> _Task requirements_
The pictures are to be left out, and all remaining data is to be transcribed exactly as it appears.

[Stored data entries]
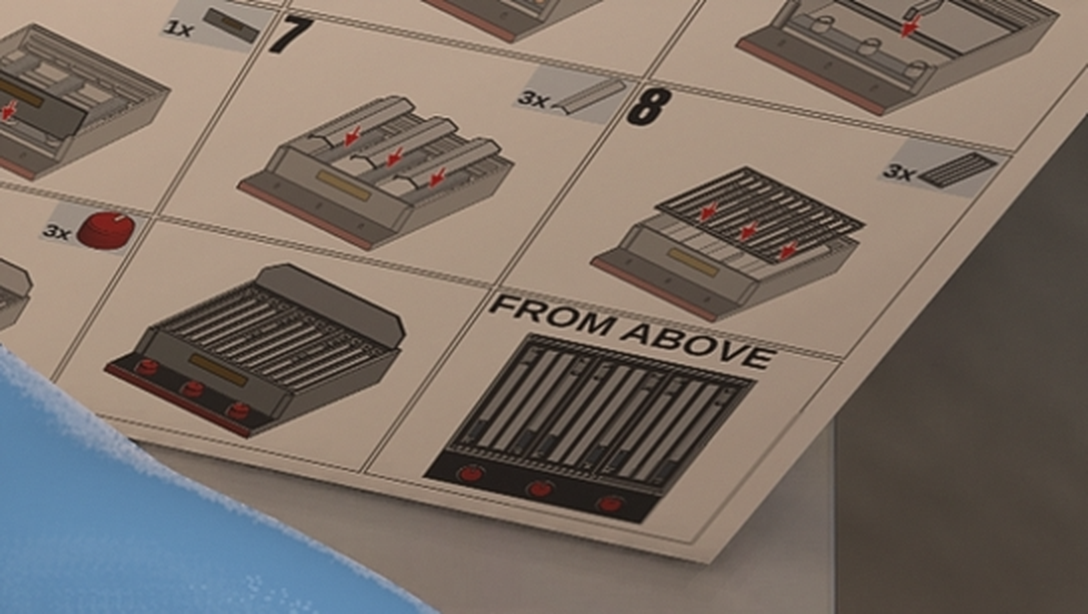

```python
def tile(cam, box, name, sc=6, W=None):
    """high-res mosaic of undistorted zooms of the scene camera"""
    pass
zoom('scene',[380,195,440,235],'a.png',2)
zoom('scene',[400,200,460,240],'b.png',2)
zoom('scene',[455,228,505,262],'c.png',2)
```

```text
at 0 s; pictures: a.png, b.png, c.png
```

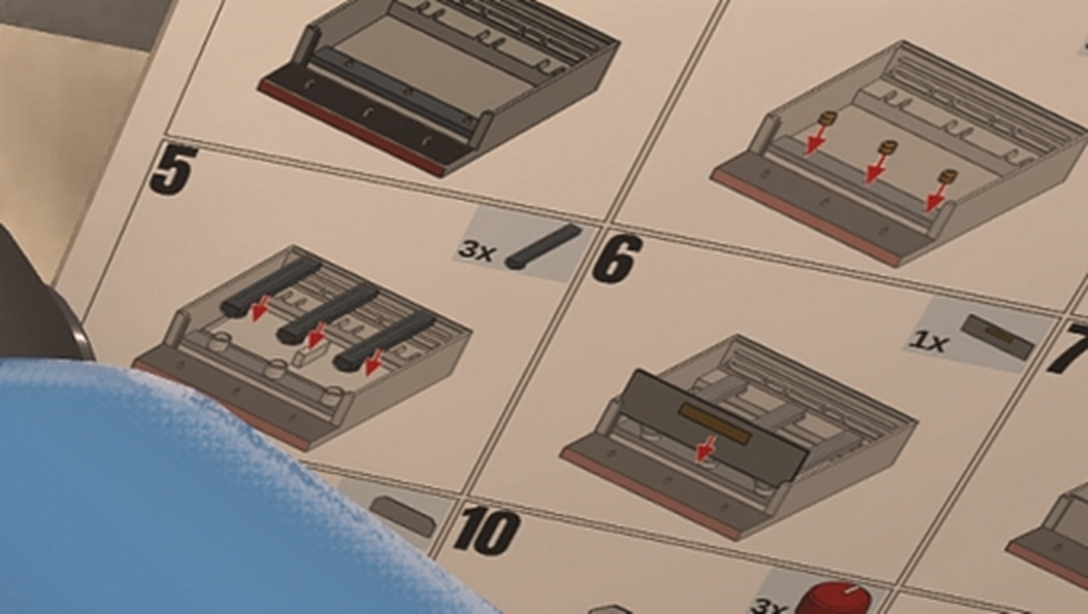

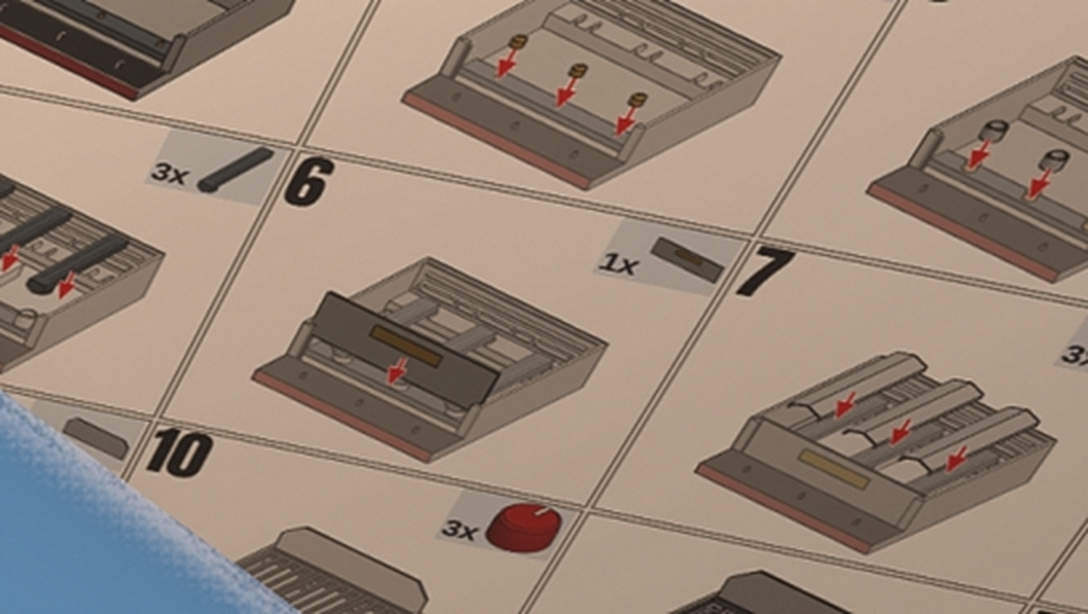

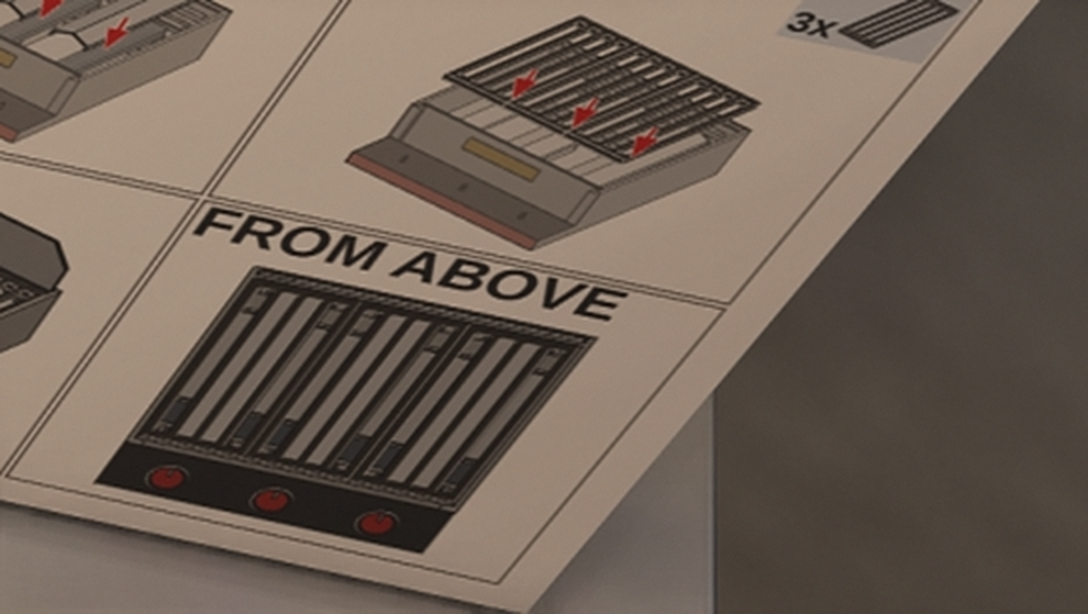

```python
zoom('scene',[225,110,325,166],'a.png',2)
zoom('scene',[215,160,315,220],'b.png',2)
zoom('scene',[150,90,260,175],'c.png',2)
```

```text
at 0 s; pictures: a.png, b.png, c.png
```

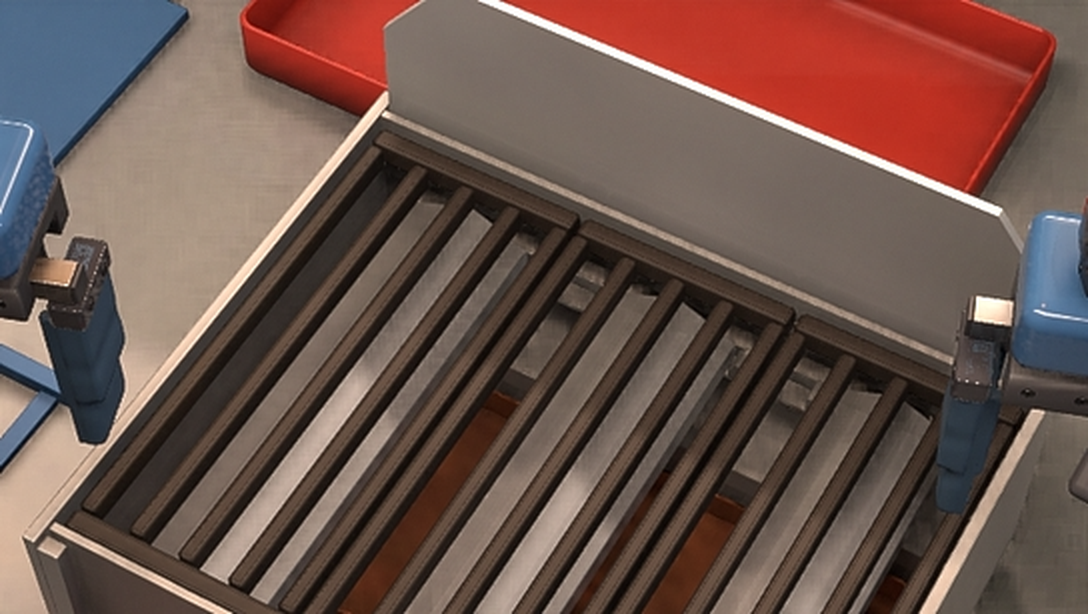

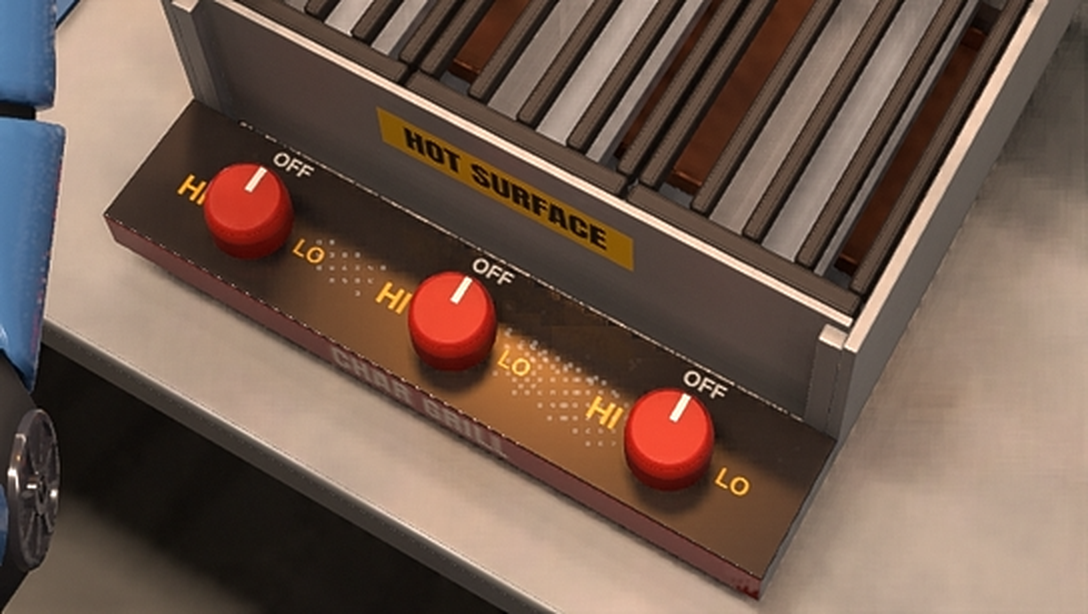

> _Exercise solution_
```python
def tile(cam, box, name, sc=6, W=None):
    """high-res mosaic of undistorted zooms of the scene camera"""
    pass
zoom('scene',[380,195,440,235],'a.png',2)
zoom('scene',[400,200,460,240],'b.png',2)
zoom('scene',[455,228,505,262],'c.png',2)
```

```text
at 0 s; pictures: a.png, b.png, c.png
```




```python
zoom('scene',[225,110,325,166],'a.png',2)
zoom('scene',[215,160,315,220],'b.png',2)
zoom('scene',[150,90,260,175],'c.png',2)
```

```text
at 0 s; pictures: a.png, b.png, c.png
```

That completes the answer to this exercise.